Overall objective, specific objectives and expected results of the contract
This part of the Terms of Reference provides information regarding the aims of the Contracting Authority in connection with the implementation of the contract. In general, the aims to be mentioned here should refer to the overall objective of the contract and to the contract’s specific objectives and expected results.
This information should be presented at an appropriate level of detail and with appropriate clarity, in order to allow:
The overall objective is the top-level aim of the contract: it describes a future situation to whose achievement the contract in question is expected to contribute.
The most frequent mistake made when specifying the overall objective, is to describe it in a manner that is too broad or too general.
The overall objective must usually be specified at a level at which it may be possible to confirm, at the latest upon completion of the implementation of the contract, that changes or improvements are taking place or that developments are being created as a result of the implementation of the contract, and that these bring the desirable situation closer than it was when the contract began. Confirmation of these changes must be possible through the use of certain parameters (indicators), which can be used to indicate the approach to the desirable improvement [see comments on indicators below].
The overall objective is usually specified at the level of regional (local) or sectoral policies and reflects the desirable impact on the Final Beneficiaries1 [ The Final Beneficiaries are persons or groups of people who shall gain long-term benefits from the contract, through the improvement of services, the manufacture of better products etc., to which the implementation of the contract contributes. These will be made available do them by the Direct Beneficiaries.
The specific objectives of the contract describe what the contract aims to achieve at the completion of its implementation. Thus, in order to set the specific objectives of the contract, its duration must have been specified.

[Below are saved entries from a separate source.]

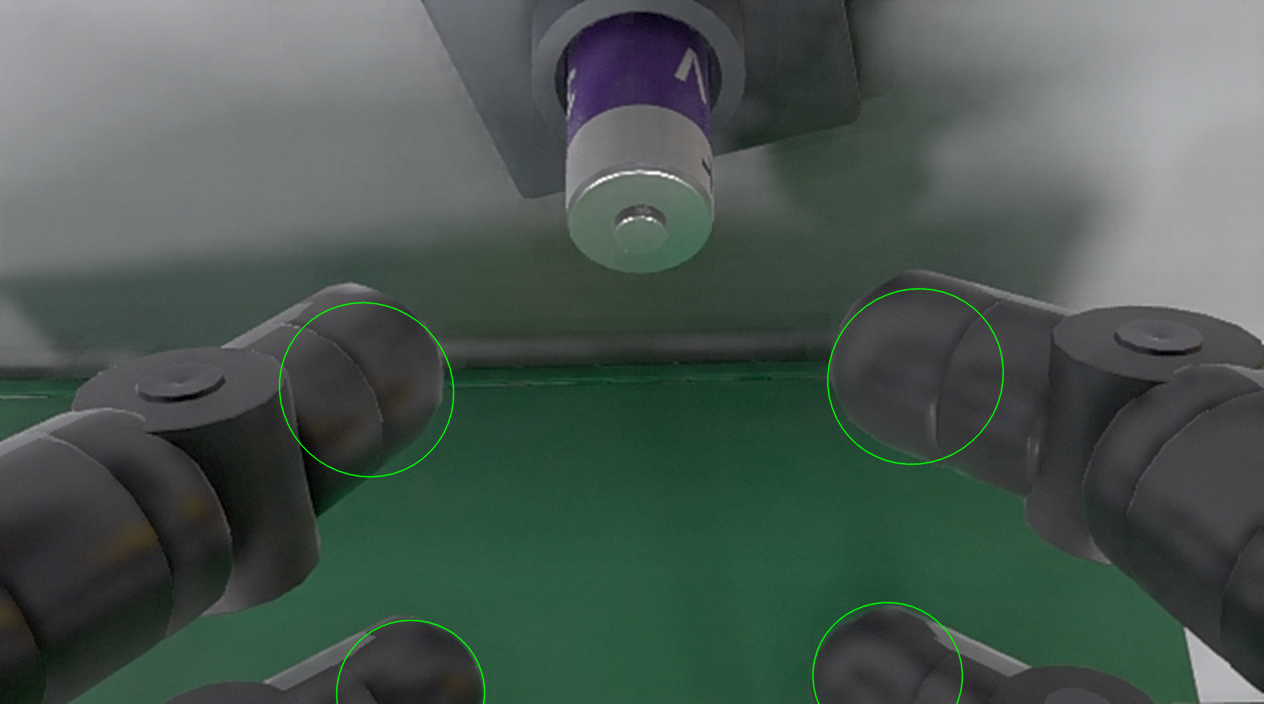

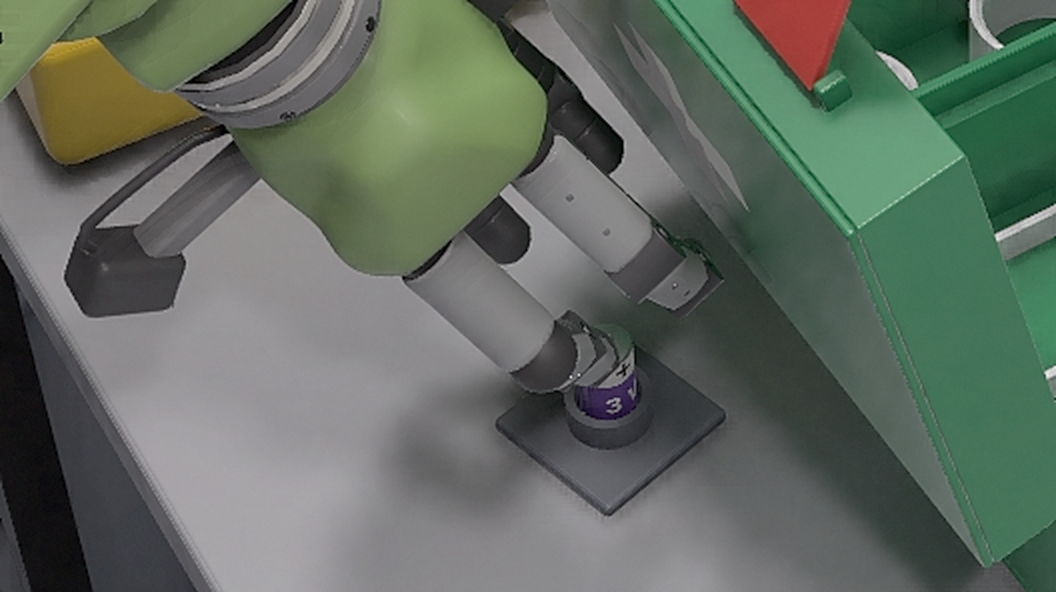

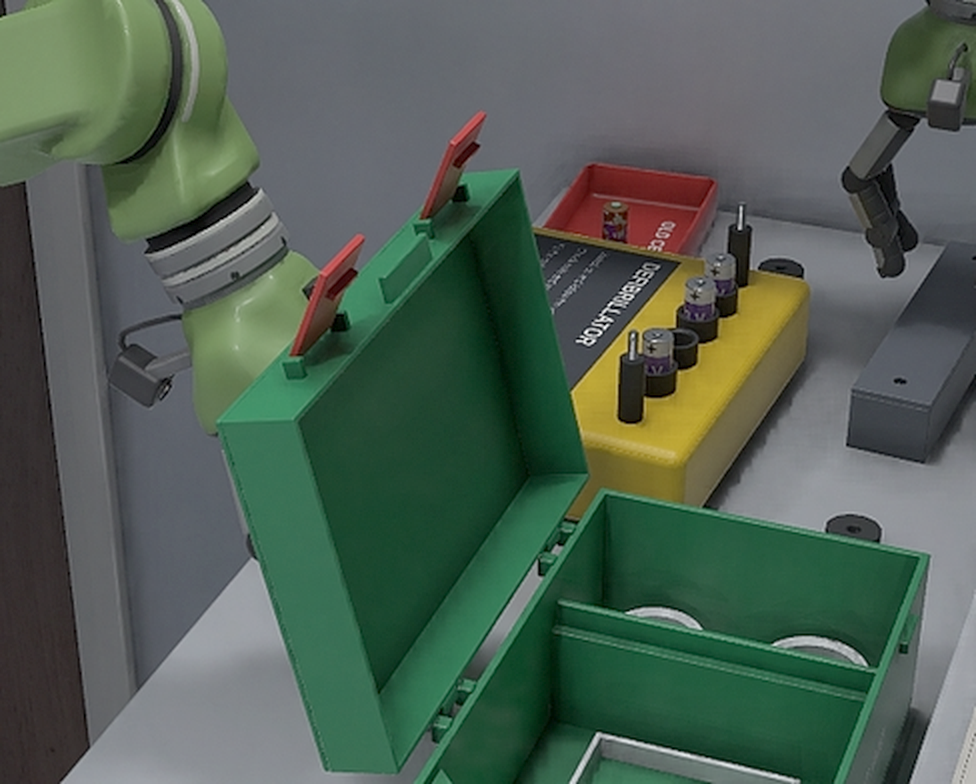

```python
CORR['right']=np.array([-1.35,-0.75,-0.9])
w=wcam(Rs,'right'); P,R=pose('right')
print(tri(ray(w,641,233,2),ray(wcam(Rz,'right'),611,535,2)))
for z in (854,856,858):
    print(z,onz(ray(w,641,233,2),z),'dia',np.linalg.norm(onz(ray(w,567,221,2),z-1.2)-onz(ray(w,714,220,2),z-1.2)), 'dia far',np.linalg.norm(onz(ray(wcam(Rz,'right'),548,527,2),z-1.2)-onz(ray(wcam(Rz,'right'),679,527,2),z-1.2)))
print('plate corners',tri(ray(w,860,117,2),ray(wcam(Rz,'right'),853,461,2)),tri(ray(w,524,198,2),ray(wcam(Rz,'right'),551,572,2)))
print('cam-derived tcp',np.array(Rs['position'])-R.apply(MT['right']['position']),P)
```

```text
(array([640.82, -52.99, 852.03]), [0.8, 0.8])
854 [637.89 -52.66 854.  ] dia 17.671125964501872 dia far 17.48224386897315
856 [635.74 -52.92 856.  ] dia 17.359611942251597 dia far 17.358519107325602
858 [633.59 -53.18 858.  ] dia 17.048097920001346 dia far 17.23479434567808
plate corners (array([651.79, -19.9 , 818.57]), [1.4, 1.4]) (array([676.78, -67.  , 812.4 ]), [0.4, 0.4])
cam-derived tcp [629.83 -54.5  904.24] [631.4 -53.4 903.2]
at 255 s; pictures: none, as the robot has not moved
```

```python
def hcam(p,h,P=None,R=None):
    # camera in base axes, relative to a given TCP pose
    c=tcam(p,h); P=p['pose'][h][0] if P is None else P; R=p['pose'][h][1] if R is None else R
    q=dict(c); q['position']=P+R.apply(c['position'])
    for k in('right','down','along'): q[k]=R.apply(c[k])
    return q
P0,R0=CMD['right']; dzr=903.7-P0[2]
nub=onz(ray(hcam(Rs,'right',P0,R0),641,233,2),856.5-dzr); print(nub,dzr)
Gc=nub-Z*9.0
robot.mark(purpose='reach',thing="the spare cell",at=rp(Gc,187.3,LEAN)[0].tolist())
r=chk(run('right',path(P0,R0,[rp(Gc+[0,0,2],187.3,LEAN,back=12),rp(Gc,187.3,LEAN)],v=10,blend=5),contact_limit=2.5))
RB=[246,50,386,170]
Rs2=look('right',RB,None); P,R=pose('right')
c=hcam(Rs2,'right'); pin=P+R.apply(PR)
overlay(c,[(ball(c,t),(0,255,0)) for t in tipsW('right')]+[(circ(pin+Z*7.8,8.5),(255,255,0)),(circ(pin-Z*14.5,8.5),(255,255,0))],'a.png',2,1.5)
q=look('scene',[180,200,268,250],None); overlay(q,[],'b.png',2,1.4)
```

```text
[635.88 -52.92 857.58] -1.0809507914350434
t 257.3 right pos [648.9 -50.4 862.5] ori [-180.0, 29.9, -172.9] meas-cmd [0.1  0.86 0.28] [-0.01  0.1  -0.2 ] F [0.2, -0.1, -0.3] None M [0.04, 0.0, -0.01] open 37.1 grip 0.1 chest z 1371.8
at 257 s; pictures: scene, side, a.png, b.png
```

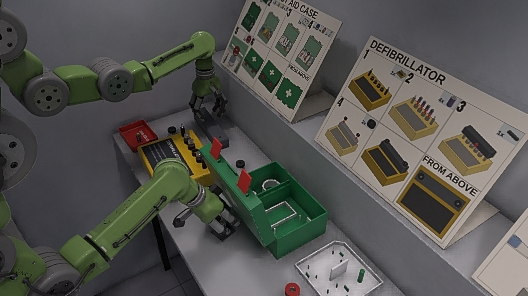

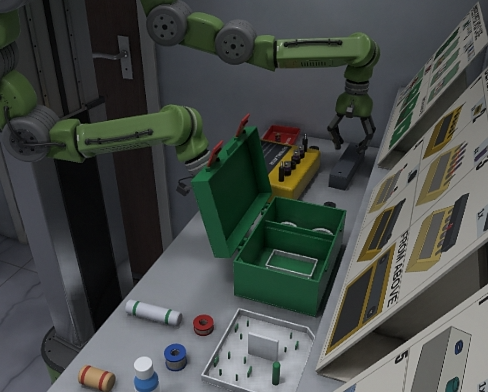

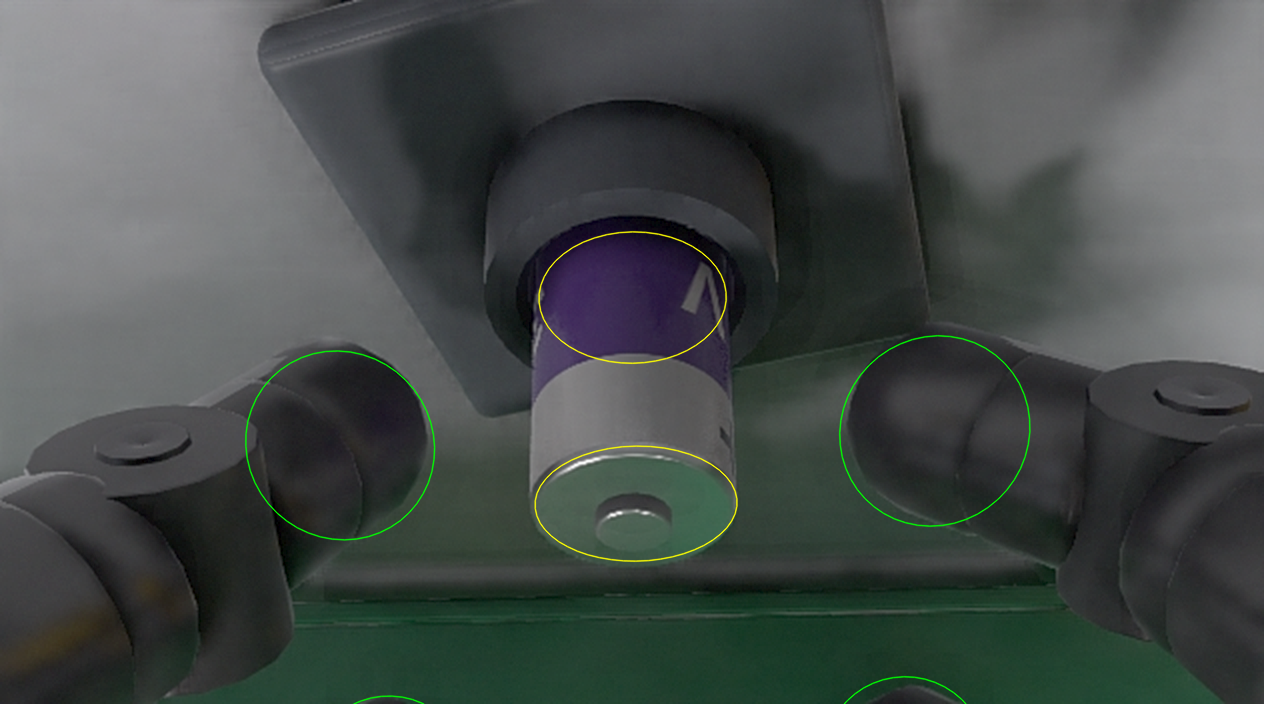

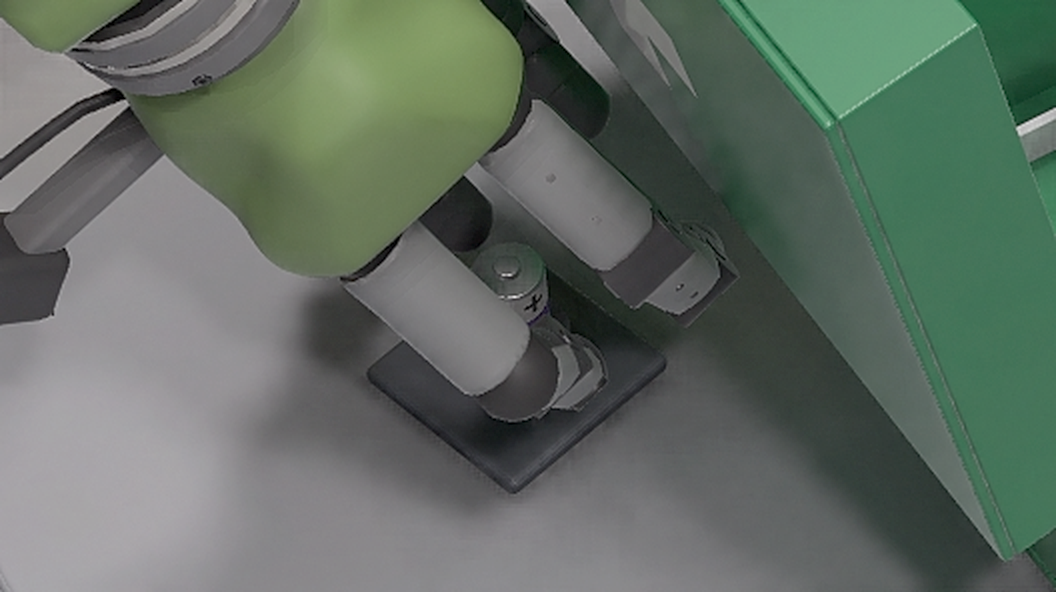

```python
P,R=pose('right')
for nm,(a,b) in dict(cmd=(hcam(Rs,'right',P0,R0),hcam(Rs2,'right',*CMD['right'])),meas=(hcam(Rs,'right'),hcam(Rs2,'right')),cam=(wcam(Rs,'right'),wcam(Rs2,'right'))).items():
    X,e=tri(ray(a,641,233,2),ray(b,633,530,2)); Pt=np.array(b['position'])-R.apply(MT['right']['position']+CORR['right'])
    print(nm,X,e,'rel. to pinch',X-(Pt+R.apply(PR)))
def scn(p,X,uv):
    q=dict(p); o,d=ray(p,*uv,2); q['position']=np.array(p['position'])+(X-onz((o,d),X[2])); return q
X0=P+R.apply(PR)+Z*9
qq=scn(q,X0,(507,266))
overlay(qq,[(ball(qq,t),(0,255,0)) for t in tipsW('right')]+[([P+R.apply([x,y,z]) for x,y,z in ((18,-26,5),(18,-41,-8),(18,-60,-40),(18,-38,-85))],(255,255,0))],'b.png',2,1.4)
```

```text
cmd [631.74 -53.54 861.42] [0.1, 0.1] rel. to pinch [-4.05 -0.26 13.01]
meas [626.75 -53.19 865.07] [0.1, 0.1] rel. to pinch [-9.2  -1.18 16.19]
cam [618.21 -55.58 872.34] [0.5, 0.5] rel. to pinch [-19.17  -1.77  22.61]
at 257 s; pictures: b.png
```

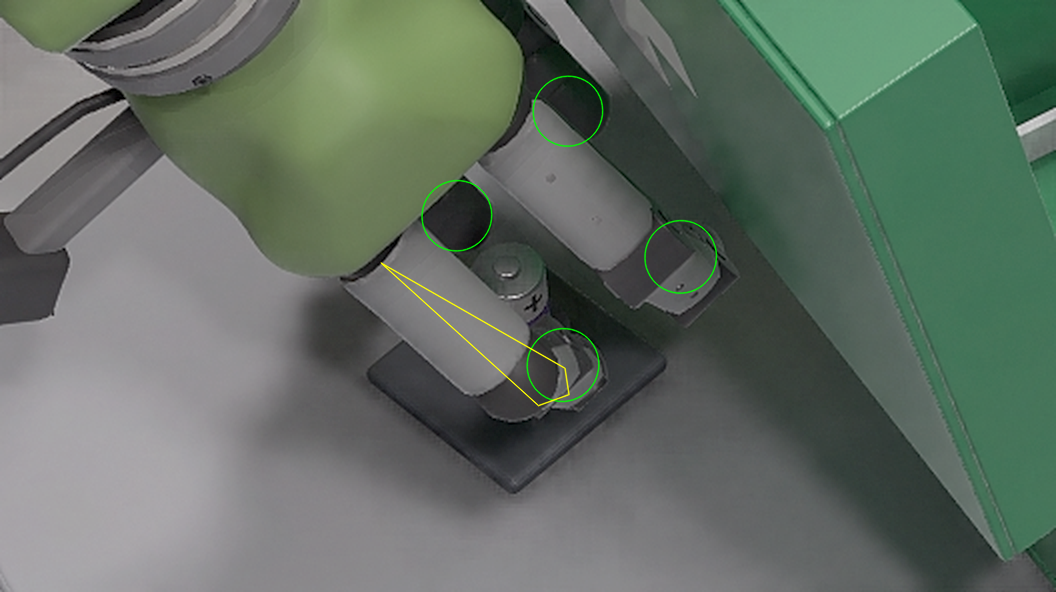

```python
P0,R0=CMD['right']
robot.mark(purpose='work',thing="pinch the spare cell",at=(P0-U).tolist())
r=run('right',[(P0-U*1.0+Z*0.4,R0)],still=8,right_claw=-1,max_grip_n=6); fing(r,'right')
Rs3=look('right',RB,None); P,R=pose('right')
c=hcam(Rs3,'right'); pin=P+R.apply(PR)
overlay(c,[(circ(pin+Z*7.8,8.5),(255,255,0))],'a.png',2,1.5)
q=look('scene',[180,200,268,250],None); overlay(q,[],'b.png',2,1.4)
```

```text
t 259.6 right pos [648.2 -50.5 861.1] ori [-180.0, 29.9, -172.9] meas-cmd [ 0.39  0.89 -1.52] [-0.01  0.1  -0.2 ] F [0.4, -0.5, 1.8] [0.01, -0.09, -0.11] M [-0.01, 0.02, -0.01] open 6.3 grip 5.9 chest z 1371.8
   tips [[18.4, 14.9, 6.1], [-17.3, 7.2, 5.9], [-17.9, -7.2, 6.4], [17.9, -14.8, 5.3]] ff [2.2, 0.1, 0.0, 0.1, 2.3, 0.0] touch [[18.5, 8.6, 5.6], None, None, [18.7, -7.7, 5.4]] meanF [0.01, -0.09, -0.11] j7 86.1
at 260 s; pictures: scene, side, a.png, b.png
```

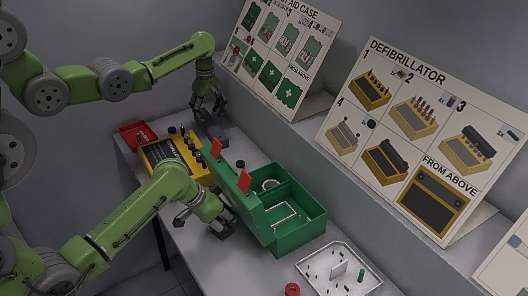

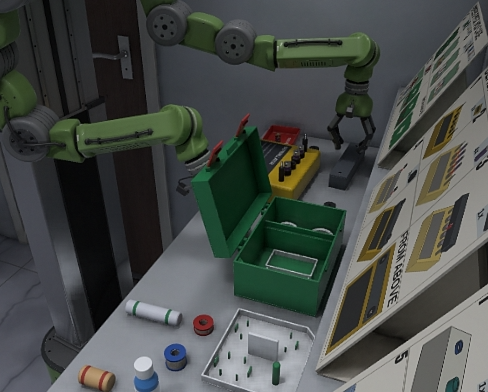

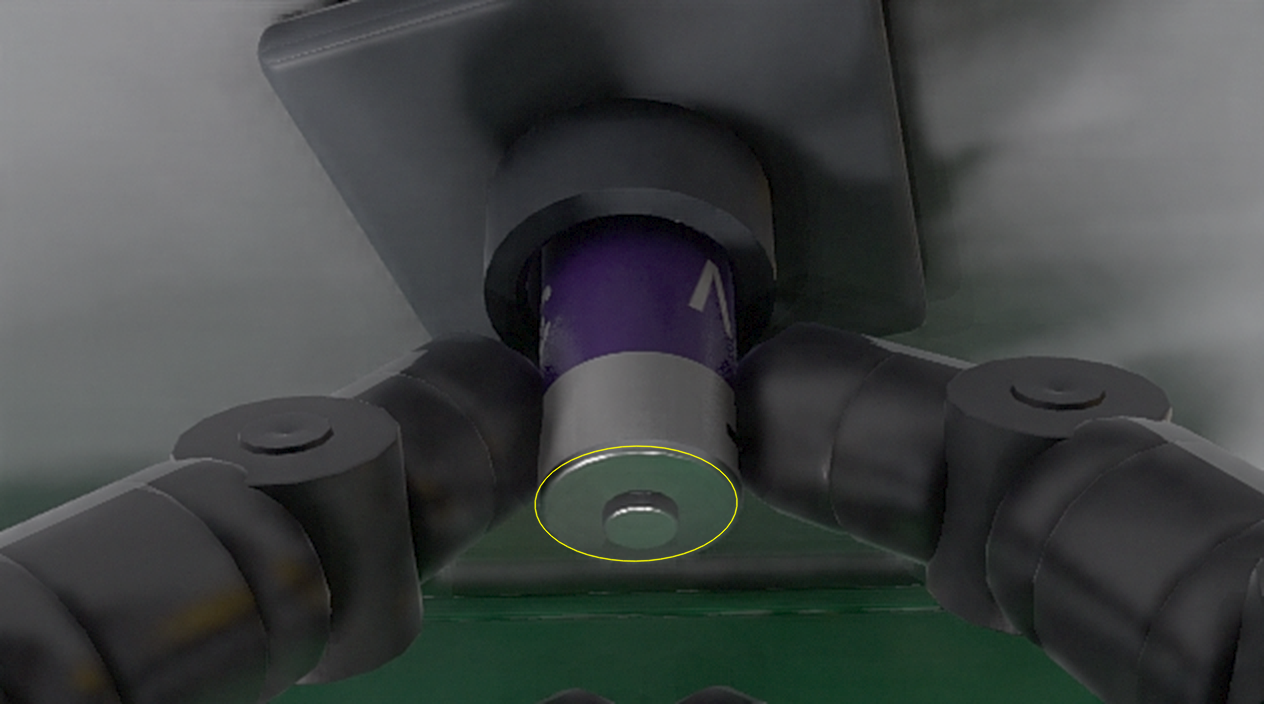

It is obvious that these parameters are interdependent, and this is a critical relation which must be taken into account when planning the contract, particularly so when there are specific constraints regarding the timeframes within which the contract must be completed (such as, for example, in the cases of projects co-funded by the EU Structural Funds), combined with particular specific objectives which must also be achieved at the same time (when the latter result from broader obligations, e.g. the obligations at the level of the project to which the contract belongs).
The specific objectives must identify the benefits to be gained by the Direct Beneficiaries from the use of the services or products of the contract.
By acknowledging and accepting that the behaviour of the Direct Beneficiaries of the contract cannot be controlled, we can say that in all other respects the achievement of the specific objectives of the contract depends on (can be controlled by) the Contract Management Team2 [ i.e. by the executives of the Contractor who are responsible for managing the contract, but also indirectly by the officials of the Contracting Authority who supervise the implementation of the contract. ]. It is nevertheless necessary for the Direct Beneficiaries to be mobilised and to use the results of the contract, if one is to be able to say that the specific objectives have been achieved.
The expected results of the contract (some of which are also "Deliverables"3 [ The term Deliverables is usually applied to the measurable products of a contract, which are produced and submitted in a specific format, with specific contents etc. to the Project Management Team for the contract, which accepts them based on explicitly specified relevant procedures. ]) describe the specific services or products which the contract shall produce and deliver to its Direct Beneficiaries.
The Contract Management Team controls directly the production (achievement) of the expected results. It is obvious that in order for these results to be achieved, the Contractor must carry out specific activities in a specific sequence.
The results of the contract are expected to be achieved (produced) gradually, as the implementation of the contract progresses. Thus, based on the expected achievement of the results, it is also possible to specify the milestones of the contract, which support and direct the management of the contract.
To complement what has been mentioned above regarding the definition and content of the overall objective, specific objectives and results of the contract, practical instructions and guidelines for their determination are given below:.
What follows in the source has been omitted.